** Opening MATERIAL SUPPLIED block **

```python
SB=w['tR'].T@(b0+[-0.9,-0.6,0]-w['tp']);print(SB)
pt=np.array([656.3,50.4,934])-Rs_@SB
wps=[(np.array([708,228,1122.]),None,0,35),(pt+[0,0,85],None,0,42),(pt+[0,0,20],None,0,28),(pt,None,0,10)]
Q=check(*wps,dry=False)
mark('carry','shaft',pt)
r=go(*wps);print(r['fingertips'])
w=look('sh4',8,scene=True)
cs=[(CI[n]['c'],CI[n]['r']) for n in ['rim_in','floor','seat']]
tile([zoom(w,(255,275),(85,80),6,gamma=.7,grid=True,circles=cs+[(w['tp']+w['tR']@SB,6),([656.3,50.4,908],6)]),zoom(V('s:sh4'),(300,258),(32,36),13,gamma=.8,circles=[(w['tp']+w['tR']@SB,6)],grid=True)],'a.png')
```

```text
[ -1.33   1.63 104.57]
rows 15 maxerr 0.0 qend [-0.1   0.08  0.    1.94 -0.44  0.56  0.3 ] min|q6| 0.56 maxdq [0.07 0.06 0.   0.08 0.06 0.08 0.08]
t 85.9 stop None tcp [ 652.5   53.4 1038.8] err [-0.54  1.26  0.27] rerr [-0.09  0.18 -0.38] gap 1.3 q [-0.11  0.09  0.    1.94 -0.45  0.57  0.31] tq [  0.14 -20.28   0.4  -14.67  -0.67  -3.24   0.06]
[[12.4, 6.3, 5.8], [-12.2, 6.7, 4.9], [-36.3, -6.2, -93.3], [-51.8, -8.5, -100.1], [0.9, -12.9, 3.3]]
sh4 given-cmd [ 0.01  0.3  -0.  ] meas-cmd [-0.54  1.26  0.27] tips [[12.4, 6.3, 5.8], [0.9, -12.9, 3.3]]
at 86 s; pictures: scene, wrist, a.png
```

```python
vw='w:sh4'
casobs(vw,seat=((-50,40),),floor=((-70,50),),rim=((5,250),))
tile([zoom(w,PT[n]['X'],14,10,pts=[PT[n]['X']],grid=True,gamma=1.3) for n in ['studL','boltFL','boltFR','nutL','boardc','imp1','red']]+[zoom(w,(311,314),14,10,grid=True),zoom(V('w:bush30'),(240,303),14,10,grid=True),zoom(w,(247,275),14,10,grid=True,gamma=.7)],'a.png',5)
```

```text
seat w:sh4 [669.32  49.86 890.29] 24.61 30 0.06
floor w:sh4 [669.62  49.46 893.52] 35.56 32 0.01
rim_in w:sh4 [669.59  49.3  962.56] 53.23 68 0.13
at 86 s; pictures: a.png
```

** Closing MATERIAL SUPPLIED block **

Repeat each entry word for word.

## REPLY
```python
SB=w['tR'].T@(b0+[-0.9,-0.6,0]-w['tp']);print(SB)
pt=np.array([656.3,50.4,934])-Rs_@SB
wps=[(np.array([708,228,1122.]),None,0,35),(pt+[0,0,85],None,0,42),(pt+[0,0,20],None,0,28),(pt,None,0,10)]
Q=check(*wps,dry=False)
mark('carry','shaft',pt)
r=go(*wps);print(r['fingertips'])
w=look('sh4',8,scene=True)
cs=[(CI[n]['c'],CI[n]['r']) for n in ['rim_in','floor','seat']]
tile([zoom(w,(255,275),(85,80),6,gamma=.7,grid=True,circles=cs+[(w['tp']+w['tR']@SB,6),([656.3,50.4,908],6)]),zoom(V('s:sh4'),(300,258),(32,36),13,gamma=.8,circles=[(w['tp']+w['tR']@SB,6)],grid=True)],'a.png')
```

```text
[ -1.33   1.63 104.57]
rows 15 maxerr 0.0 qend [-0.1   0.08  0.    1.94 -0.44  0.56  0.3 ] min|q6| 0.56 maxdq [0.07 0.06 0.   0.08 0.06 0.08 0.08]
t 85.9 stop None tcp [ 652.5   53.4 1038.8] err [-0.54  1.26  0.27] rerr [-0.09  0.18 -0.38] gap 1.3 q [-0.11  0.09  0.    1.94 -0.45  0.57  0.31] tq [  0.14 -20.28   0.4  -14.67  -0.67  -3.24   0.06]
[[12.4, 6.3, 5.8], [-12.2, 6.7, 4.9], [-36.3, -6.2, -93.3], [-51.8, -8.5, -100.1], [0.9, -12.9, 3.3]]
sh4 given-cmd [ 0.01  0.3  -0.  ] meas-cmd [-0.54  1.26  0.27] tips [[12.4, 6.3, 5.8], [0.9, -12.9, 3.3]]
at 86 s; pictures: scene, wrist, a.png
```

```python
vw='w:sh4'
casobs(vw,seat=((-50,40),),floor=((-70,50),),rim=((5,250),))
tile([zoom(w,PT[n]['X'],14,10,pts=[PT[n]['X']],grid=True,gamma=1.3) for n in ['studL','boltFL','boltFR','nutL','boardc','imp1','red']]+[zoom(w,(311,314),14,10,grid=True),zoom(V('w:bush30'),(240,303),14,10,grid=True),zoom(w,(247,275),14,10,grid=True,gamma=.7)],'a.png',5)
```

```text
seat w:sh4 [669.32  49.86 890.29] 24.61 30 0.06
floor w:sh4 [669.62  49.46 893.52] 35.56 32 0.01
rim_in w:sh4 [669.59  49.3  962.56] 53.23 68 0.13
at 86 s; pictures: a.png
```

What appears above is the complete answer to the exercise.